Dans la relative : l'unique Nombre qui ne peut pas être un autre, où apparaît la négation ne... pas, celle-ci vient répéter l'adjectif «unique» en faisant apparaître sa nécessité. Cependant, cette nécessité sera ensuite démentie par l'hésitation du capitaine à jouer, si bien que ce Nombre nécessaire reste un inexistant. La redondance négative, là encore ne fait qu'insister sur un événement hypothétique qui fait peser sur le signe le soupçon de son inanité.

- Mouvement de négation inversé, forclusifs marquant l'exception. Le mouvement négatif est parfois interrompu pour sortir de la négation un élément qui est donc positivé. Là encore, Mallarmé utilise une gamme très variée d'outils grammaticaux : rien ne... que, excepté, sauf, pas tant que... ne, hors, sinon.

On pourrait penser que l'élément sorti du mouvement de négation échappe à l'inhibition de son effectuation, mais l'analyse de détail montre qu'à chaque fois, il subit, à retardement, la même inhibition et est reversé au virtuel.

L'élément excepté tombe dans le possible comme dans les deux membres
de phrase suivants :

- excepté peut-être une constellation;
- excepté à l'altitude peut-être.

L'élément excepté vient contredire le mouvement de négation : plume solitaire
sauf que la rencontre.

Ici, le mouvement négatif contenu dans la valeur sémantique de solitaire (non-accompagné) est contredit par le sémantisme de rencontre (accompagné), si bien que l'effet produit est l'alternative de deux possibles, ce qui interdit de confirmer l'effectivité de l'un ou l'autre élément.

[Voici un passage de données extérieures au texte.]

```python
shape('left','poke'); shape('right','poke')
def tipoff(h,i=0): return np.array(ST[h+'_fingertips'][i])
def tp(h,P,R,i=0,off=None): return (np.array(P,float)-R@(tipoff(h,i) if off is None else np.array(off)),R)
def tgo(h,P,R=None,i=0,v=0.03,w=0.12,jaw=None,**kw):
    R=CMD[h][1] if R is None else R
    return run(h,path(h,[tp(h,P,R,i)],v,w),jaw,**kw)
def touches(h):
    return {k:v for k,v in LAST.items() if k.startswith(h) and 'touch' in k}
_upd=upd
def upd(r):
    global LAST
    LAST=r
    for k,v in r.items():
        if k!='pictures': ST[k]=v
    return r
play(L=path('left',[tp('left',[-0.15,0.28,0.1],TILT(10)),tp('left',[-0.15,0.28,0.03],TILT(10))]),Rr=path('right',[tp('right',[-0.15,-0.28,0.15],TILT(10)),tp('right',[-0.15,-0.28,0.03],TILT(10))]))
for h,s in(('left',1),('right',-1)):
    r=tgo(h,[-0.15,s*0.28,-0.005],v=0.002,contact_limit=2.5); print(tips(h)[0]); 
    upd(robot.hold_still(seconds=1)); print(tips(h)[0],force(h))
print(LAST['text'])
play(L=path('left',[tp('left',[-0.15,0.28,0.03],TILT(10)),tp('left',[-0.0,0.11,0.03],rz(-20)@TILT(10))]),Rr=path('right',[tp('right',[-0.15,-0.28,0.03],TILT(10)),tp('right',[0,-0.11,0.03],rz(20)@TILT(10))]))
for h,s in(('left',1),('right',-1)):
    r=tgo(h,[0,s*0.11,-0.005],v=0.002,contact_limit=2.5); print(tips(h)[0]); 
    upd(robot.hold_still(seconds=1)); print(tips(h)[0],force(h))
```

Le même phénomène se produit dans Rien n'aura eu lieu que le lieu, non plus du point de vue sémantique, mais du point de vue structurel. La position du mot lieu à l'intérieur du mouvement négatif contredit son exception en dehors du mouvement négatif, même si le mot change entre temps de valeur sémantique.

1.2 Phénomènes mixtes.

A ces phénomènes purement grammaticaux viennent s'ajouter des phénomènes mixtes, entendons des phénomènes produits par des joncteurs dont le sémantisme concourt à suspendre la possibilité d'actualisation soit de ce qui précède, soit de ce qui suit.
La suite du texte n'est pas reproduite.